| | The car without the Smarts By Luke Johnson (Filed: 13/03/2005)
In consumer products, design and an understanding of the consumer are everything - just take a look at the saga of the Smart Car.
This was launched as a bold venture between Swatch, the Swiss watch makers, and DaimlerChrysler in 1998 after four years of development. Mercedes wanted a small car sub-brand to compete with German specialists like Volkswagen - which had been the original Smart car partners with Swatch in 1991.
A new factory was opened in Hambach in France, and over $1bn pumped into the project as start-up investment. The idea was to produce a very small two-seater vehicle with incredible fuel economy, a funky car which could park front-on to the pavement. The plan called for sales of 200,000 cars a year for the scheme to break even.
The project was beset by dif-ficulties from the start. The Swatch founder, Nicholas Hayek, obviously saw the obstacles and pulled out in 1998. Initial sales were a 10th of target. There were serious safety concerns among the public.
Overall, the quirky car has accumulated losses of $2bn (£1.04bn) in the past six years, and is projected to lose at least another $500m in 2005. Indeed, Smart is estimated to lose at least €3,000 (£2,096) per vehicle - almost four times as much on a per-car basis as Fiat lost in 2002 at the depth of its financial crisis.
Smart is still only selling 160,000 vehicles a year, and analysts reckon at current levels of pricing and cost structures they need to double volumes to 330,000 to make money. Meanwhile, Mercedes has been repeatedly forced to deny rumours that it plans to shut or sell the business.

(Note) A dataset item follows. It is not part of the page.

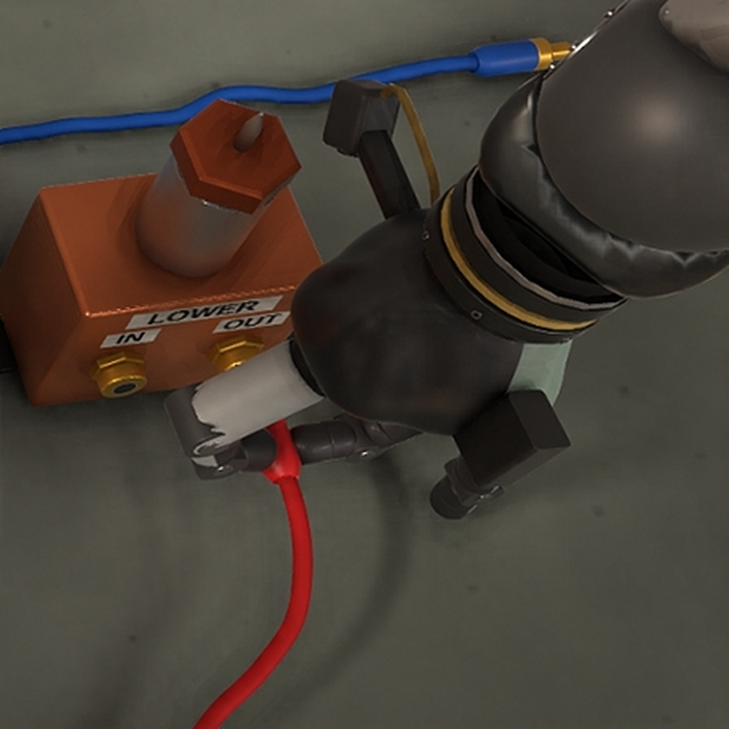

The vehicle range has been expanded to include a "Forfour", a larger version of the original two-seater. But the marketing and development costs of this will only delay any possible break-even date. The total write-off, if they were to close the plant, would be at least $3bn. This is an extraordinary amount of money to lose, even for a car giant like Daimler with annual sales of €140bn.

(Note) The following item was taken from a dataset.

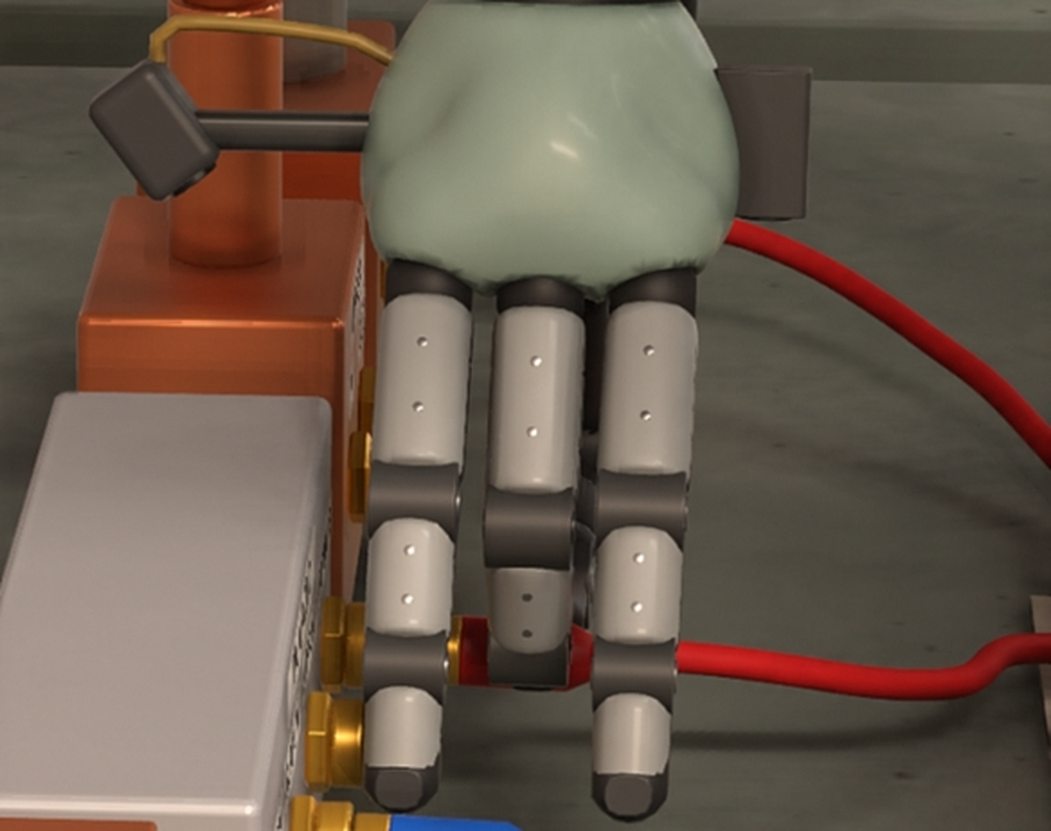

It is especially painful because it is a subsidiary of Mercedes Cars, which is already suffering serious problems with product quality and a recent collapse in profitability.
Meanwhile its German rival BMW has by contrast enjoyed a smash hit with its revived Mini. Over 5m were made from 1959 until Rover stopped production in 2000, making it the most successful British car ever. BMW relaunched the Mini in 2001, and has so far sold 500,000 of the new version. This British-made runaround outsells the Smart car at better prices, and the manufacturers are struggling to keep up with demand.

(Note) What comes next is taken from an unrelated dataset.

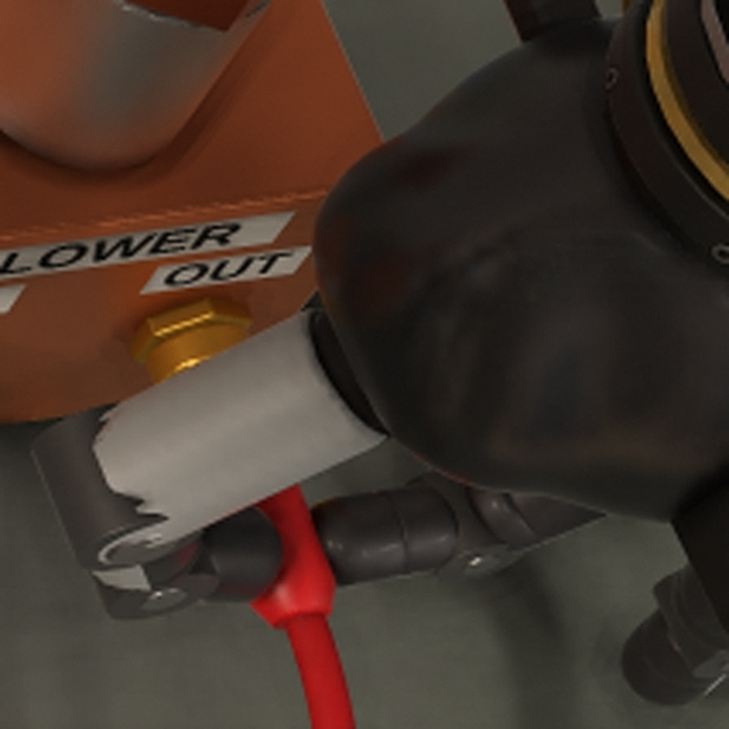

Indeed, there are plans to expand the Oxford factory to ramp production up to 250,000 a year following a further £100m investment in the Cowley plant announced in February.
It seems that the classic Mini feels cool, while the Smart car is just impractical. The designers of the Smart car forgot that customers don't buy a car because it's convenient to park - they buy it because it makes them look good, and because it's useful and comfortable. The Mini is four feet longer and so has much more space, and can travel at higher speeds and offer more comfort. Few buyers order a stan-dard Mini - they tend to buy more expensive Cooper and convertible versions, making them in effect custom-built and high margin.
Cheeky advertising has helped make the car hip. As Stephen Bayley, the motoring writer, says: "This miniature masterclass in product semantics characterises the whole car: extremely amusing and very, very clever." Comment on the Smart car, by contrast, has been pretty hostile. The Guardian commented: "Only a masochist with unusually low self-esteem is going to want to use a Smart car for a long haul."
So it is entirely possible to make money in small cars - as long as the makers get the design right and make sure they know their customers.
Last year a hagiographic book was published about the story of the Smart car subtitled "The little car that made it big". One section is headlined: "No one asked the buyers if they wanted a car like this." No irony was intended, I suspect - or by the Smart president when he is quoted as saying: "Smart stands for innovation, for function, for emotions - and for joy of life" - and again on the front cover: "This book is a gripping adventure of human struggle and success."
I predict that DaimlerChrysler will come to their senses, and the Smart factory will be shut down within a year, while the cars become eccentric curios, rather like the Robin Reliant or the Sinclair C5.